Entre a ciência e a economia, o verdadeiro drama da pandemia

É hora de desenvolver uma nova política de justiça afetiva e solidária, que refute a narrativa da política puramente egoísta.

Eduardo Camín 

Fonte: Carta Maior, com CLAE
Tradução: Victor Farinelli
Data original da publicação: 05/01/2022

A paleontologia, a história da vida através do estudo dos fósseis, mostra que o destino final mais provável de todas as espécies é o seu desaparecimento. Algumas espécies simplesmente se extinguem, deixando como único indício de sua passagem pelo planeta um traço nas rochas em forma de fósseis, o que nos leva a questionar até que ponto o ser humano está destinado a seguir o mesmo caminho que qualquer outro organismo.

A pandemia de covid-19 revelou a complexa relação entre a natureza e a sociedade, assim como entre a ciência, a tecnologia e a política.
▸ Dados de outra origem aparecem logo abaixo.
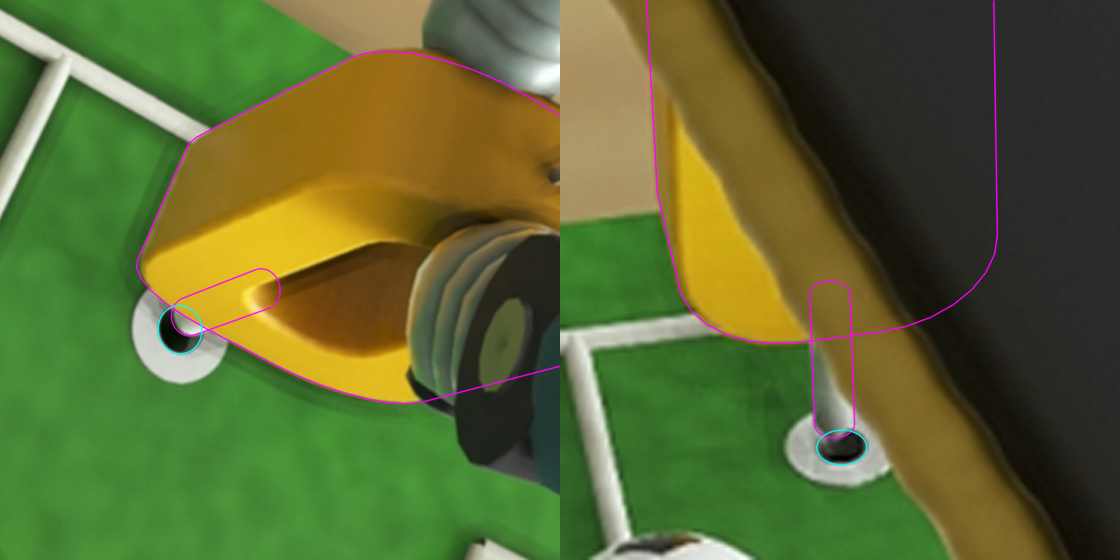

Tentemos relembrar algumas das muitas questões éticas, morais e políticas que, eloquentemente, a pandemia colocou sobre a mesa, produto de uma era, a nossa era, caracterizada pela acelerada globalização das relações sociais e econômicas, e uma destruição derivada da lógica produtivista do capitalismo.

Sem a destruição das fronteiras dos habitats selvagens, sem as enormes dimensões das concentrações humanas nos espaços de lazer e nas transações econômicas, sem a frequência acelerada das viagens transoceânicas… sem fazer futurologia, talvez a gênese da pandemia não seria não teria sido explosiva, nem sua propagação tão global e exponencial.

Nas últimas décadas, presumia-se que o progresso técnico-científico havia gerado “transições epidemiológicas” que libertaram as sociedades desenvolvidas da ameaça das doenças infecciosas, consideradas que estas eram produzidas pelas condições nada higiênicas dos países pobres.

Em meio à consolidação da hegemonia desse pensamento, a indústria farmacêutica parou – há muito tempo – de investir no desenvolvimento de vacinas, e passou a se concentrar em doenças essencialmente associadas ao aumento da expectativa de vida, como câncer, doenças cardiovasculares ou alzheimer. No entanto, a pandemia de covid-19 desmascarou a pretensão ilusória de circunscrever geopoliticamente as doenças, entre países ricos e pobres, entre desenvolvidos e subdesenvolvidos.

Vulnerabilidade diferencial: não somos todos iguais diante da pandemia

Como acontece com todas as doenças, a forma como a covid nos afeta em cada uma das suas fases (a própria probabilidade de adoecer, de apresentar um curso grave e de ter acesso a cuidados médicos de qualidade) também depende do contexto social. Essa questão não é alheia à própria epidemiologia, onde tem havido um grande debate a respeito.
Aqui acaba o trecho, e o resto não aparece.